Just that really ... DD starts uni this weekend but will be living at home because we are so close she wasn't a priority for university accommodation. Anyone else in the same situation ... any hints, tips, etc. to make this new arrangement work for everyone?
DD started 2 weeks ago but is home at weekends. She has 2 girls on her course that live at home. They have friends and are included in the social life. The big thing seems to be that the 2 girls both have cars and so can come and go as they please. It makes them popular with the others as well, none of whom seem to have cars.
Yes, my DD has first day today and she is commuting as we live quite close and she went through clearing so all accommodation gone by that time. I think it's quite hard as when her session ends today she will make her way to the station on her own and all the others will be heading back to their halls to get on with the fun and games. I don't think she minds being at home at all and she's not a party animal but in these early days it's quite hard to make friends as quickly as all the others will, and I think she's beginning to feel a bit "left out". I've reassured her that it's early days and once freshers is over, and the work starts, it will all fall into place (fingers crossed).
IT would be totally down to choice if a student was in their room, in a hall, on their own. It would not be the norm.
I think any student that has been forced to live at home, but did not want to, really does have to work extra hard to make friends. Very many options are closed off by not being in halls and it will be important to make friends and go for coffees etc with students on the course. Don't turn down any invitations. However, do not forget that nearly all those students will have new friends waiting for them back at hall where they will be preparing supper or going out together. Being friendly is therefore quite important to get into a group, and a willingness to stay behind sometimes rather than go home.

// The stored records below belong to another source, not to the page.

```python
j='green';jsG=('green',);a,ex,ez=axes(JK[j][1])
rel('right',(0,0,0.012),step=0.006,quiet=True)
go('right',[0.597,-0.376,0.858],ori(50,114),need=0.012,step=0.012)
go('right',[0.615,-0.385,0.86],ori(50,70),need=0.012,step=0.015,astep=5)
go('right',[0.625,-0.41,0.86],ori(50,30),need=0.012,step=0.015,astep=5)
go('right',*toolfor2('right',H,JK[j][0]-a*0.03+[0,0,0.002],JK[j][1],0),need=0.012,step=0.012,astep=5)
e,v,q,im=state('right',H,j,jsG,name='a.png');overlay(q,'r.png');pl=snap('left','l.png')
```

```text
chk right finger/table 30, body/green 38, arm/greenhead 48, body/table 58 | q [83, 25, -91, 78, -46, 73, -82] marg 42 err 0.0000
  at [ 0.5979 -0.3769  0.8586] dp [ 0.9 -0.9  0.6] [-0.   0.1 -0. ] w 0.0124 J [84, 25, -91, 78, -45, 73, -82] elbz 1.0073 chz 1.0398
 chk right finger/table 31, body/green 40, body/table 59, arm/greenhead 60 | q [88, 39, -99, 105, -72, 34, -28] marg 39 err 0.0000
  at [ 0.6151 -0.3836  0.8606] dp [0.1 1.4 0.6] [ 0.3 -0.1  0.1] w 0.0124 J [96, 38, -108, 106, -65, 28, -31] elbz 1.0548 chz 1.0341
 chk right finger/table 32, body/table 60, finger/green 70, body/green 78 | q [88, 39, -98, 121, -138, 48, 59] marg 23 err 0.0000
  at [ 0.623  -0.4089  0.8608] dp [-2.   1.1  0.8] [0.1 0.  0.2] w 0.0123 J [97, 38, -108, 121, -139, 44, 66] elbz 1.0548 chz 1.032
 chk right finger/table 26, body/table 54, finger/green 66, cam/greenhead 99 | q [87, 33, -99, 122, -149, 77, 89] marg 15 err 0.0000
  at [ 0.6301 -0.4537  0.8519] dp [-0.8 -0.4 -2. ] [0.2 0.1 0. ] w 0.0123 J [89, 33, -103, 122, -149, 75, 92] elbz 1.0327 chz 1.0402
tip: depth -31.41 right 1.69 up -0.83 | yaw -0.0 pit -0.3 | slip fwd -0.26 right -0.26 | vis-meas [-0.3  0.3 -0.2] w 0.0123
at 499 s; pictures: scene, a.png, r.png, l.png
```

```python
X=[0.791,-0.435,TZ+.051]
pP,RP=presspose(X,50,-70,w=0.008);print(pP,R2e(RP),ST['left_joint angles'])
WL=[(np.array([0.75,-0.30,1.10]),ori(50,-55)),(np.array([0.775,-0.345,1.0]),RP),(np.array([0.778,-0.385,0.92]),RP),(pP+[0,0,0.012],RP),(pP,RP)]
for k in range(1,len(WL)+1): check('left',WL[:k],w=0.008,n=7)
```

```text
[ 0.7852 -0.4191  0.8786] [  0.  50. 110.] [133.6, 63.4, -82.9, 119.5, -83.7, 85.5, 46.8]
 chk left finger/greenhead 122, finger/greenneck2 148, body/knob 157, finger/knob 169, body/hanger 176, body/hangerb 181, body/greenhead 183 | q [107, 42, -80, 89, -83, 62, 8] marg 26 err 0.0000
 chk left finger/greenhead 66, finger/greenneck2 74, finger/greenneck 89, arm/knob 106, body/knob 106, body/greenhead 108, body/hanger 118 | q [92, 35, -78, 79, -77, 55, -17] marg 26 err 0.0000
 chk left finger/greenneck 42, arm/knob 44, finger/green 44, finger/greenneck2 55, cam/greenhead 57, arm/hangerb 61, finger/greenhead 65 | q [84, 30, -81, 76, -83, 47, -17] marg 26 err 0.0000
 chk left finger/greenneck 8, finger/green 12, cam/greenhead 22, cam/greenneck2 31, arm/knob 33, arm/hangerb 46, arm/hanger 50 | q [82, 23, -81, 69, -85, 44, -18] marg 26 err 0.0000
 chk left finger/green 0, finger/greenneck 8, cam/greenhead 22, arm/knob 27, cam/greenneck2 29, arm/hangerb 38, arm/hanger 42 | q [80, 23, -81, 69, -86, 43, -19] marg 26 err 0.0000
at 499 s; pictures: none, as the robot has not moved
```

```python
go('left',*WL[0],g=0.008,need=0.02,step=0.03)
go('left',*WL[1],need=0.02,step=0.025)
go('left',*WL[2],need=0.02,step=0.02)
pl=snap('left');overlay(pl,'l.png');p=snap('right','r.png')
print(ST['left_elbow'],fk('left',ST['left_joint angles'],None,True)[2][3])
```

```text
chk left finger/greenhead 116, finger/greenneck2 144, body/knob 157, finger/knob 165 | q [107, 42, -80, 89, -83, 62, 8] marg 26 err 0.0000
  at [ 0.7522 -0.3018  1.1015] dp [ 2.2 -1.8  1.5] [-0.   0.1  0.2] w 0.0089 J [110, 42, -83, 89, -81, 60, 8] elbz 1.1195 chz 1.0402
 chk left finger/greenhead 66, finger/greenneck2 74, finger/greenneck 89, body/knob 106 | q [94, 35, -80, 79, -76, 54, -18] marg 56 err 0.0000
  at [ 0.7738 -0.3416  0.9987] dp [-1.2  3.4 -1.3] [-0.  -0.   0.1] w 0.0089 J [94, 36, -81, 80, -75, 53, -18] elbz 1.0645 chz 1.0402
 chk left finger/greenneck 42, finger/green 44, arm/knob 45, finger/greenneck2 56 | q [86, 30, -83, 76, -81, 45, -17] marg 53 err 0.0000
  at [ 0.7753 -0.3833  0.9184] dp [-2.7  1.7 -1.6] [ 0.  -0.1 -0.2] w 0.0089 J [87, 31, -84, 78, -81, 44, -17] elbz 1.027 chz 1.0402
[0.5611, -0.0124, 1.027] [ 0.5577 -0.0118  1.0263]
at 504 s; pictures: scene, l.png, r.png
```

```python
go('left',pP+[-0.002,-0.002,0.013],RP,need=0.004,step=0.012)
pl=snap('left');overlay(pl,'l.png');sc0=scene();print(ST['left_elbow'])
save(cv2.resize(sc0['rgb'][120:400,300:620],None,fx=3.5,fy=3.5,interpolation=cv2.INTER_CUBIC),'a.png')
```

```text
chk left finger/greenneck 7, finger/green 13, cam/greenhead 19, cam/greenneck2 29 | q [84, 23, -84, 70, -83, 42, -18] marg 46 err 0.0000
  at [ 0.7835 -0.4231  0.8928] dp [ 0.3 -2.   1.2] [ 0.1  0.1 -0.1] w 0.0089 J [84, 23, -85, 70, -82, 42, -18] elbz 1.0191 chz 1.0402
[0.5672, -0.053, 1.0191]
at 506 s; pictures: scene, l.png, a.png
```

Also, why not try and move into a shared house/flat in the second year? There would not, presumably, be anything to stop this?
I know two DC who have lived at home and commuted to Uni and seem to have enjoyed it. They are both quite sociable and the type to join clubs etc so I'm sure that helped them make friends. The are both car owners and both live about 10 miles from the uni so it's not a big deal if they want to go out with friends in the evening. I know one of them sometimes used to stay with friends on campus in the first year.
My DC all live away and have enjoyed it but I think it's perfectly possible to have a full uni experience and live at home.
Last year my youngest was in a flat of five and despite her best efforts she couldn't get them to socialise at all. Luckily she had friends elsewhere that she met through her course and through clubs but several of her flat mates fell into the 'hiding in their room' category.